Essa “regra do jogo” me faz
lembrar um restaurante self-service. Você passa com a bandeja e escolhe o que
quer e o que não quer para o almoço. O que é bom para você, coloca no prato. O
que é ruim, fica para a massa se servir depois. Traduzindo: o Estado tem que
garantir e ajudar o funcionamento das empresas, mas as empresas não podem
sofrer nenhuma forma de intervenção em seu negócio. Um liberalismo de
brincadeirinha, de capitalismo de periferia, com um Estado atuante, mas
subserviente do poder econômico, em que o (nosso) dinheiro público deve entrar
calado para financiar os erros alheios. Privatizam-se lucros (que depois são
exportados), estatizam-se prejuízos.
O governo tem a obrigação sim de
exigir contrapartidas de quem vai receber recursos ou benefícios devido à crise
econômica – aliás, este é o momento ideal para isso. Quando as empresas
estiverem surfando novamente, após este ciclo recessivo mundial passar, vai ser
mais difícil colocar cartas na mesa como agora.

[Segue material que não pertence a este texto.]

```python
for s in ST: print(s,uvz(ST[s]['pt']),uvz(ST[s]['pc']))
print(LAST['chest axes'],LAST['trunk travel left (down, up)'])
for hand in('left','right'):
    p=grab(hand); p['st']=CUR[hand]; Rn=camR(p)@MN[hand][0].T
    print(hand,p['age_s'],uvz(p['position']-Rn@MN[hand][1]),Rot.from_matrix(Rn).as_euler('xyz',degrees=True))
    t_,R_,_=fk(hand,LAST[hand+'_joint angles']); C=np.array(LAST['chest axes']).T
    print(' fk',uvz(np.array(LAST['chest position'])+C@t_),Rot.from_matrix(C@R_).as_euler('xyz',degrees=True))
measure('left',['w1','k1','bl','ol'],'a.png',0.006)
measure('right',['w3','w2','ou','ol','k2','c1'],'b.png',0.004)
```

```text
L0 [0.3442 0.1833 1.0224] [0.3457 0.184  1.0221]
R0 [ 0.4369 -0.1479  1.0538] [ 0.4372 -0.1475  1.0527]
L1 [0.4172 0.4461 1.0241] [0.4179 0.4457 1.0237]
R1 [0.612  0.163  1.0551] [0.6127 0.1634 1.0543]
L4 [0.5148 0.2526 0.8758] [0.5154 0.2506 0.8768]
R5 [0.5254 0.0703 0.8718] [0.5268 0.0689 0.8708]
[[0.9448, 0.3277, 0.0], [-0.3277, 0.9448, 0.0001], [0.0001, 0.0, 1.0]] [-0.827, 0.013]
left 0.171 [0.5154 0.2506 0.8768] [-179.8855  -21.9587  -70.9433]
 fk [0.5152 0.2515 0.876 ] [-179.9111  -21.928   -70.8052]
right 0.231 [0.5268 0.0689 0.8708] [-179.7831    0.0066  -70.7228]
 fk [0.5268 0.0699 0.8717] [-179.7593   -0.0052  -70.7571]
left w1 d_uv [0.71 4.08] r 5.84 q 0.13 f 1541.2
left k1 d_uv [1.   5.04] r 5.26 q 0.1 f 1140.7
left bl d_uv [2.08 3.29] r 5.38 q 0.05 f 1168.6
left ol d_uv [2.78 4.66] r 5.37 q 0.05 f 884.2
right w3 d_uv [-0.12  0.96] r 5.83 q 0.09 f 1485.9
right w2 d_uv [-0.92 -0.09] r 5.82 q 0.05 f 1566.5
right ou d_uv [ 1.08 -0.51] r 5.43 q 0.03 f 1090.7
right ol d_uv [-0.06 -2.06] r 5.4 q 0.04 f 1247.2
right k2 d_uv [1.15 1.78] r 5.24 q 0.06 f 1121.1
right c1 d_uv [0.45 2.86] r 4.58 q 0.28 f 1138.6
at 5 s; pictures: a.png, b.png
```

Em momentos de crise como esse é
que direitos trabalhistas e sociais têm que ser reafirmados, garantidos, universalizados
e não o contrário. Pois é nesta hora que a população que sobrevive apenas de
seu salário está mais fragilizada. E é em momentos como esse que sabemos quem é
socialmente responsável e não aquelas que fazem propagandas na TV com carros
cruzando lindas estradas cheias de macacos-prego-do-piercing-amarelo para
mostrar é verde.
Em 2008, li depoimentos de
montadoras dizendo que os trabalhadores tinham que entender que esta é uma
crise global e muitas de suas sedes estão passando sérias dificuldades,
correndo o risco, inclusive de fechar. O que é mais um caso self-service.
Lembro um exemplo que pode ser ilustrativo: um dia, questionei a Ford, nos
Estados Unidos, sobre o porquê de não atuar de forma mais incisiva para evitar
que suas subsidiárias em países como o Brasil estivessem inseridas em cadeias
produtivas em que há crimes ambientais ou trabalho escravo. Como resposta,
disseram que há independência entre as ações da matriz e das subsidiárias e que
as matrizes não podem interferir, apenas pedir que atuem de acordo com a
legislação.
Ótimo! Tá resolvido o problema.
Pois, elas não vão se incomodar se o Brasil regular o envio de remessas de
lucros para o exterior, utilizando os recursos para ajudar a passar a
tempestade de forma mais suave por aqui. E não estou falando em reestatizar a
nossa renúncia fiscal porque o leite já foi derramado, mas de que as empresas
invistam mais por aqui. De uma forma diferente, reorganizando o setor em
padrões mais sustentáveis, por exemplo. Seria um bom momento para mudar a
matriz de produção em direção a algo com menos impacto social e ambiental (o
Estado poderia fazer isso diretamente, mas prefere injetar recursos em atores
que professam modelos de desenvolvimento antigos e depois pede calma em
encontros como a Rio+20 – vai entender).
Afinal de contas, já que muitas
empresas não se incomodam tanto com a qualidade de vida dos trabalhadores em
toda a sua cadeia de valor (da produção do carvão ao chão de fábrica), por que
se incomodariam com o resultado dos lucros desse trabalho, não é mesmo?